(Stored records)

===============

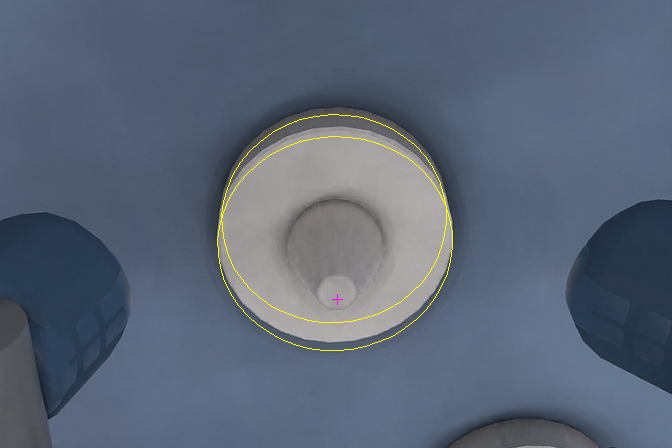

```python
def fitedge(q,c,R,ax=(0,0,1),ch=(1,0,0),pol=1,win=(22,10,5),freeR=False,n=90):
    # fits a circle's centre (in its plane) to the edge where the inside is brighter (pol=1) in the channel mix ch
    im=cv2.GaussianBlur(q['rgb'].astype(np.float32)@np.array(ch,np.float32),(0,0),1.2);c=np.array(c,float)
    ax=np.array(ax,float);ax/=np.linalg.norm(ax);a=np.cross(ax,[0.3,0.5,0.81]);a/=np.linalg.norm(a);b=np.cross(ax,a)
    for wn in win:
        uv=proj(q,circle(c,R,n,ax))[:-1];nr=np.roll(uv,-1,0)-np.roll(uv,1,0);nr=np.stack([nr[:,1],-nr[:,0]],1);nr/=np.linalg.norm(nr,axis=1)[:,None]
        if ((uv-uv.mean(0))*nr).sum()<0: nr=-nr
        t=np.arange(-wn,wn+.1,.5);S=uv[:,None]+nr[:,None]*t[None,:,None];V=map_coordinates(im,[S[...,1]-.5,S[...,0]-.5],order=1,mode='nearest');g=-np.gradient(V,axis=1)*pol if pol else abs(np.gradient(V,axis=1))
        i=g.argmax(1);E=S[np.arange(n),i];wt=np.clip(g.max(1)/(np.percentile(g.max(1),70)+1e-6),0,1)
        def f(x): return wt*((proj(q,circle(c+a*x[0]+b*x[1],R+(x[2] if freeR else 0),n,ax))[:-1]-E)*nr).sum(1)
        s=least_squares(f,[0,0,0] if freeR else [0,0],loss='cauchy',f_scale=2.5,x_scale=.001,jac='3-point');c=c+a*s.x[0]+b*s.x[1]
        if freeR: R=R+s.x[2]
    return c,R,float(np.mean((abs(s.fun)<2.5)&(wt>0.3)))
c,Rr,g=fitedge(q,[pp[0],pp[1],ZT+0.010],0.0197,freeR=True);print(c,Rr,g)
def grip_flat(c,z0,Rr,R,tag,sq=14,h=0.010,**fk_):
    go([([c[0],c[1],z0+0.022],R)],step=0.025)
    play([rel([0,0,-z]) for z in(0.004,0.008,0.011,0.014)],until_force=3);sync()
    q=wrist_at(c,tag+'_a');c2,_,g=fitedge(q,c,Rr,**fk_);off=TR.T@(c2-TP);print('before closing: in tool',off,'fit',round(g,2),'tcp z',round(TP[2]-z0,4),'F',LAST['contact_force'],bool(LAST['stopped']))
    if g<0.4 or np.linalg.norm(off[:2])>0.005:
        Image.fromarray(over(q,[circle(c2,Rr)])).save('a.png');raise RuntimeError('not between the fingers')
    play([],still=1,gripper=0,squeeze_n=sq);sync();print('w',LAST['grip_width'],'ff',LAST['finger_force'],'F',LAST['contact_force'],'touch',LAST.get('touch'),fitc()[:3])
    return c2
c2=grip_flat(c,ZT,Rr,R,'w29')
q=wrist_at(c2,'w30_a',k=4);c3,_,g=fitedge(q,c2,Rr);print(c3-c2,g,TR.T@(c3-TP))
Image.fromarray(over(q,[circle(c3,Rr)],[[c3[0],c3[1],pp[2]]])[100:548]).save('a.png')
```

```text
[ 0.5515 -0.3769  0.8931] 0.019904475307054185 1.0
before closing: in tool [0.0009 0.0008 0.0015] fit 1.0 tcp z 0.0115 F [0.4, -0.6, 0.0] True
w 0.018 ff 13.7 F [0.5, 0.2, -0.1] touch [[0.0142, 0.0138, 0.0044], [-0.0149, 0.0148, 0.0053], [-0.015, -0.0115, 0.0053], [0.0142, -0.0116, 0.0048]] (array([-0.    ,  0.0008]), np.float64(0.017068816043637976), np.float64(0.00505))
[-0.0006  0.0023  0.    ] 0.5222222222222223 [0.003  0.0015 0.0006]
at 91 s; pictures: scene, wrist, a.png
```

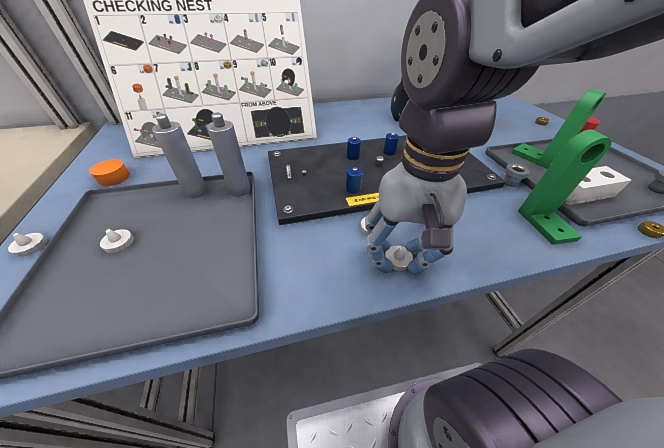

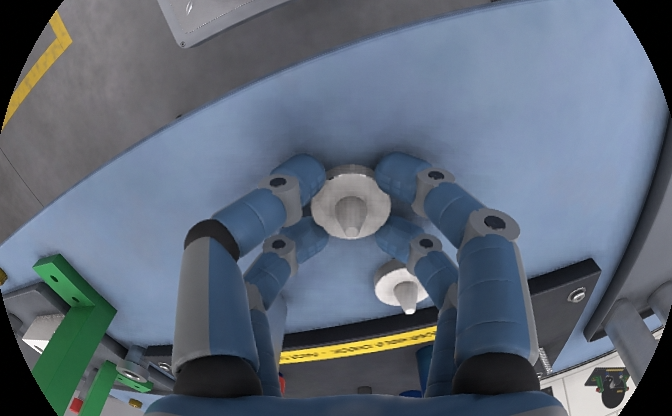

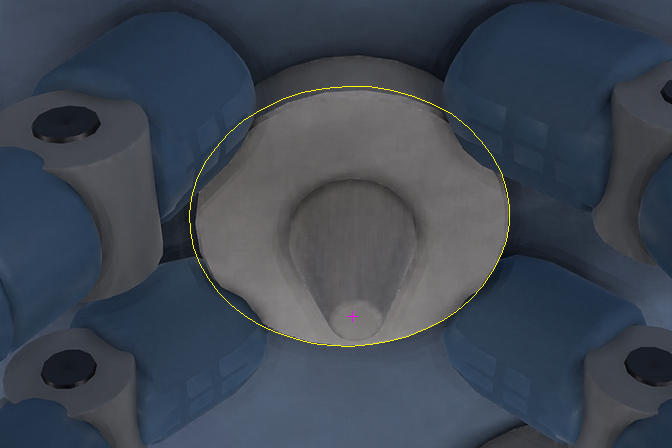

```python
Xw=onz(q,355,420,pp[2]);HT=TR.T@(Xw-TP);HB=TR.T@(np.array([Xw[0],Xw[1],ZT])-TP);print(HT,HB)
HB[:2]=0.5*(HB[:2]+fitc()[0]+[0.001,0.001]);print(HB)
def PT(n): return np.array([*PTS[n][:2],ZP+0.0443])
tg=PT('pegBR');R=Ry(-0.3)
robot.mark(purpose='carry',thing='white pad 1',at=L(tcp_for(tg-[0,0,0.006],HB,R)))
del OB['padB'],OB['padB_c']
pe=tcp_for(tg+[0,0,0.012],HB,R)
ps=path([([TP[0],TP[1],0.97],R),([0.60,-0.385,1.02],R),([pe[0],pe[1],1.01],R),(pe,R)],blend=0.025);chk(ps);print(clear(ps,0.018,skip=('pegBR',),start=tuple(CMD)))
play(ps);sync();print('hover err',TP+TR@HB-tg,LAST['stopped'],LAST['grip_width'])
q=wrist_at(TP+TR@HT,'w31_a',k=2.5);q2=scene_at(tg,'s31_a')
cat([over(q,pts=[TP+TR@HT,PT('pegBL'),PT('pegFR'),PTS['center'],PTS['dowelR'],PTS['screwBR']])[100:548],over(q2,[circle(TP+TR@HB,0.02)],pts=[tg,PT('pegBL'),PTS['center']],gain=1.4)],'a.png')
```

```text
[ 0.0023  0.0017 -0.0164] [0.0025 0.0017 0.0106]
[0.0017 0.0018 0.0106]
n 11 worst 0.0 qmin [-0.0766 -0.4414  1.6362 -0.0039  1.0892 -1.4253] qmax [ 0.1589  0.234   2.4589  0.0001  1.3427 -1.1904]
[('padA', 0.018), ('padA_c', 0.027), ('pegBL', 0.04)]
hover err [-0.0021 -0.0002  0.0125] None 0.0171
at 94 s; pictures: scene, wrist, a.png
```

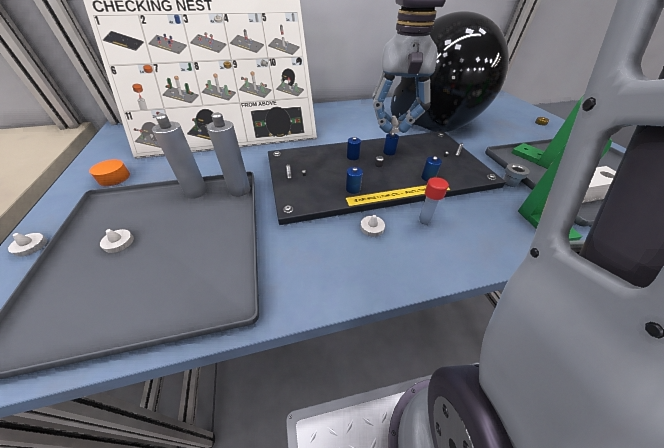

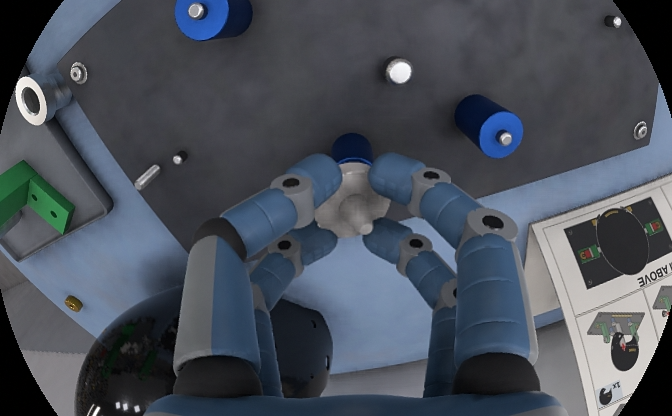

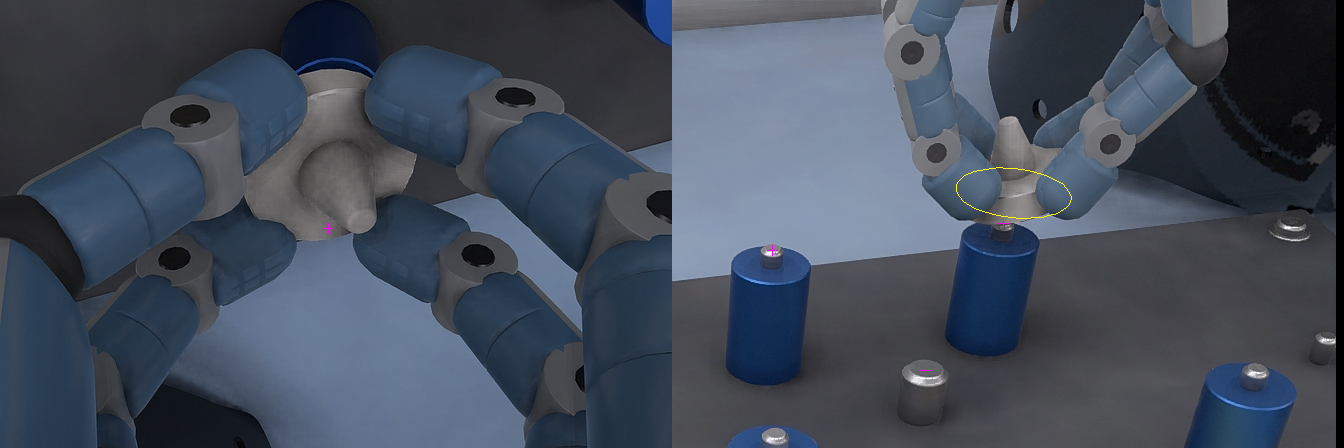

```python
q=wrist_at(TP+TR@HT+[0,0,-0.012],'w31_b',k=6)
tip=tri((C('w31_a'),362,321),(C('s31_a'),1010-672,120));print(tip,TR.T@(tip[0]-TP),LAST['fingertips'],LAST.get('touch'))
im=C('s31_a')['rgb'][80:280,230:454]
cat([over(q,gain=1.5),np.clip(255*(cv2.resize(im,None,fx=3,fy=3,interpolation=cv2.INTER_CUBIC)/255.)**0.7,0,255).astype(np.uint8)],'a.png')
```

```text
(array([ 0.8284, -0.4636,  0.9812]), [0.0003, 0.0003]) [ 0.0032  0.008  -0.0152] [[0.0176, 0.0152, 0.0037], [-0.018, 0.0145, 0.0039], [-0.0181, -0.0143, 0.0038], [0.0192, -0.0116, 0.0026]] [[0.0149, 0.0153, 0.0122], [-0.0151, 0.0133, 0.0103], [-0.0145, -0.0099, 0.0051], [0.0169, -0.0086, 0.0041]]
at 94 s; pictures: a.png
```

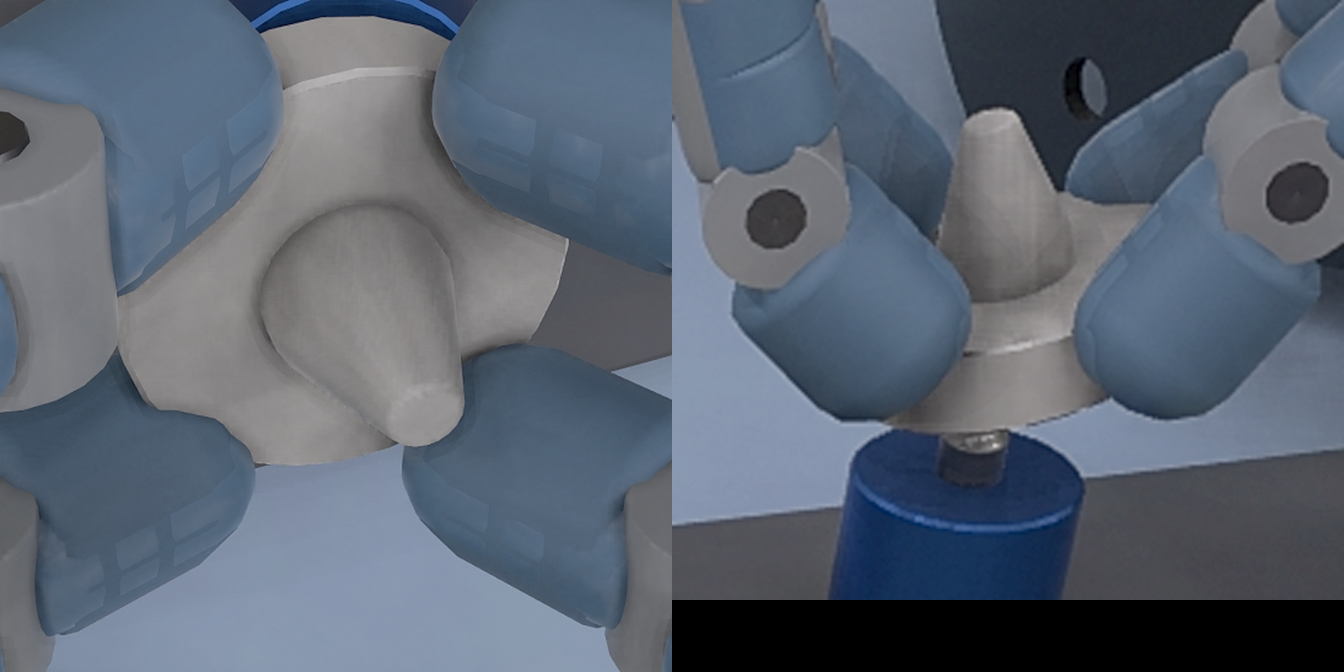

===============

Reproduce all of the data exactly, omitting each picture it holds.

```python
def fitedge(q,c,R,ax=(0,0,1),ch=(1,0,0),pol=1,win=(22,10,5),freeR=False,n=90):
    # fits a circle's centre (in its plane) to the edge where the inside is brighter (pol=1) in the channel mix ch
    im=cv2.GaussianBlur(q['rgb'].astype(np.float32)@np.array(ch,np.float32),(0,0),1.2);c=np.array(c,float)
    ax=np.array(ax,float);ax/=np.linalg.norm(ax);a=np.cross(ax,[0.3,0.5,0.81]);a/=np.linalg.norm(a);b=np.cross(ax,a)
    for wn in win:
        uv=proj(q,circle(c,R,n,ax))[:-1];nr=np.roll(uv,-1,0)-np.roll(uv,1,0);nr=np.stack([nr[:,1],-nr[:,0]],1);nr/=np.linalg.norm(nr,axis=1)[:,None]
        if ((uv-uv.mean(0))*nr).sum()<0: nr=-nr
        t=np.arange(-wn,wn+.1,.5);S=uv[:,None]+nr[:,None]*t[None,:,None];V=map_coordinates(im,[S[...,1]-.5,S[...,0]-.5],order=1,mode='nearest');g=-np.gradient(V,axis=1)*pol if pol else abs(np.gradient(V,axis=1))
        i=g.argmax(1);E=S[np.arange(n),i];wt=np.clip(g.max(1)/(np.percentile(g.max(1),70)+1e-6),0,1)
        def f(x): return wt*((proj(q,circle(c+a*x[0]+b*x[1],R+(x[2] if freeR else 0),n,ax))[:-1]-E)*nr).sum(1)
        s=least_squares(f,[0,0,0] if freeR else [0,0],loss='cauchy',f_scale=2.5,x_scale=.001,jac='3-point');c=c+a*s.x[0]+b*s.x[1]
        if freeR: R=R+s.x[2]
    return c,R,float(np.mean((abs(s.fun)<2.5)&(wt>0.3)))
c,Rr,g=fitedge(q,[pp[0],pp[1],ZT+0.010],0.0197,freeR=True);print(c,Rr,g)
def grip_flat(c,z0,Rr,R,tag,sq=14,h=0.010,**fk_):
    go([([c[0],c[1],z0+0.022],R)],step=0.025)
    play([rel([0,0,-z]) for z in(0.004,0.008,0.011,0.014)],until_force=3);sync()
    q=wrist_at(c,tag+'_a');c2,_,g=fitedge(q,c,Rr,**fk_);off=TR.T@(c2-TP);print('before closing: in tool',off,'fit',round(g,2),'tcp z',round(TP[2]-z0,4),'F',LAST['contact_force'],bool(LAST['stopped']))
    if g<0.4 or np.linalg.norm(off[:2])>0.005:
        Image.fromarray(over(q,[circle(c2,Rr)])).save('a.png');raise RuntimeError('not between the fingers')
    play([],still=1,gripper=0,squeeze_n=sq);sync();print('w',LAST['grip_width'],'ff',LAST['finger_force'],'F',LAST['contact_force'],'touch',LAST.get('touch'),fitc()[:3])
    return c2
c2=grip_flat(c,ZT,Rr,R,'w29')
q=wrist_at(c2,'w30_a',k=4);c3,_,g=fitedge(q,c2,Rr);print(c3-c2,g,TR.T@(c3-TP))
Image.fromarray(over(q,[circle(c3,Rr)],[[c3[0],c3[1],pp[2]]])[100:548]).save('a.png')
```

```text
[ 0.5515 -0.3769  0.8931] 0.019904475307054185 1.0
before closing: in tool [0.0009 0.0008 0.0015] fit 1.0 tcp z 0.0115 F [0.4, -0.6, 0.0] True
w 0.018 ff 13.7 F [0.5, 0.2, -0.1] touch [[0.0142, 0.0138, 0.0044], [-0.0149, 0.0148, 0.0053], [-0.015, -0.0115, 0.0053], [0.0142, -0.0116, 0.0048]] (array([-0.    ,  0.0008]), np.float64(0.017068816043637976), np.float64(0.00505))
[-0.0006  0.0023  0.    ] 0.5222222222222223 [0.003  0.0015 0.0006]
at 91 s; pictures: scene, wrist, a.png
```




```python
Xw=onz(q,355,420,pp[2]);HT=TR.T@(Xw-TP);HB=TR.T@(np.array([Xw[0],Xw[1],ZT])-TP);print(HT,HB)
HB[:2]=0.5*(HB[:2]+fitc()[0]+[0.001,0.001]);print(HB)
def PT(n): return np.array([*PTS[n][:2],ZP+0.0443])
tg=PT('pegBR');R=Ry(-0.3)
robot.mark(purpose='carry',thing='white pad 1',at=L(tcp_for(tg-[0,0,0.006],HB,R)))
del OB['padB'],OB['padB_c']
pe=tcp_for(tg+[0,0,0.012],HB,R)
ps=path([([TP[0],TP[1],0.97],R),([0.60,-0.385,1.02],R),([pe[0],pe[1],1.01],R),(pe,R)],blend=0.025);chk(ps);print(clear(ps,0.018,skip=('pegBR',),start=tuple(CMD)))
play(ps);sync();print('hover err',TP+TR@HB-tg,LAST['stopped'],LAST['grip_width'])
q=wrist_at(TP+TR@HT,'w31_a',k=2.5);q2=scene_at(tg,'s31_a')
cat([over(q,pts=[TP+TR@HT,PT('pegBL'),PT('pegFR'),PTS['center'],PTS['dowelR'],PTS['screwBR']])[100:548],over(q2,[circle(TP+TR@HB,0.02)],pts=[tg,PT('pegBL'),PTS['center']],gain=1.4)],'a.png')
```

```text
[ 0.0023  0.0017 -0.0164] [0.0025 0.0017 0.0106]
[0.0017 0.0018 0.0106]
n 11 worst 0.0 qmin [-0.0766 -0.4414  1.6362 -0.0039  1.0892 -1.4253] qmax [ 0.1589  0.234   2.4589  0.0001  1.3427 -1.1904]
[('padA', 0.018), ('padA_c', 0.027), ('pegBL', 0.04)]
hover err [-0.0021 -0.0002  0.0125] None 0.0171
at 94 s; pictures: scene, wrist, a.png
```




```python
q=wrist_at(TP+TR@HT+[0,0,-0.012],'w31_b',k=6)
tip=tri((C('w31_a'),362,321),(C('s31_a'),1010-672,120));print(tip,TR.T@(tip[0]-TP),LAST['fingertips'],LAST.get('touch'))
im=C('s31_a')['rgb'][80:280,230:454]
cat([over(q,gain=1.5),np.clip(255*(cv2.resize(im,None,fx=3,fy=3,interpolation=cv2.INTER_CUBIC)/255.)**0.7,0,255).astype(np.uint8)],'a.png')
```

```text
(array([ 0.8284, -0.4636,  0.9812]), [0.0003, 0.0003]) [ 0.0032  0.008  -0.0152] [[0.0176, 0.0152, 0.0037], [-0.018, 0.0145, 0.0039], [-0.0181, -0.0143, 0.0038], [0.0192, -0.0116, 0.0026]] [[0.0149, 0.0153, 0.0122], [-0.0151, 0.0133, 0.0103], [-0.0145, -0.0099, 0.0051], [0.0169, -0.0086, 0.0041]]
at 94 s; pictures: a.png
```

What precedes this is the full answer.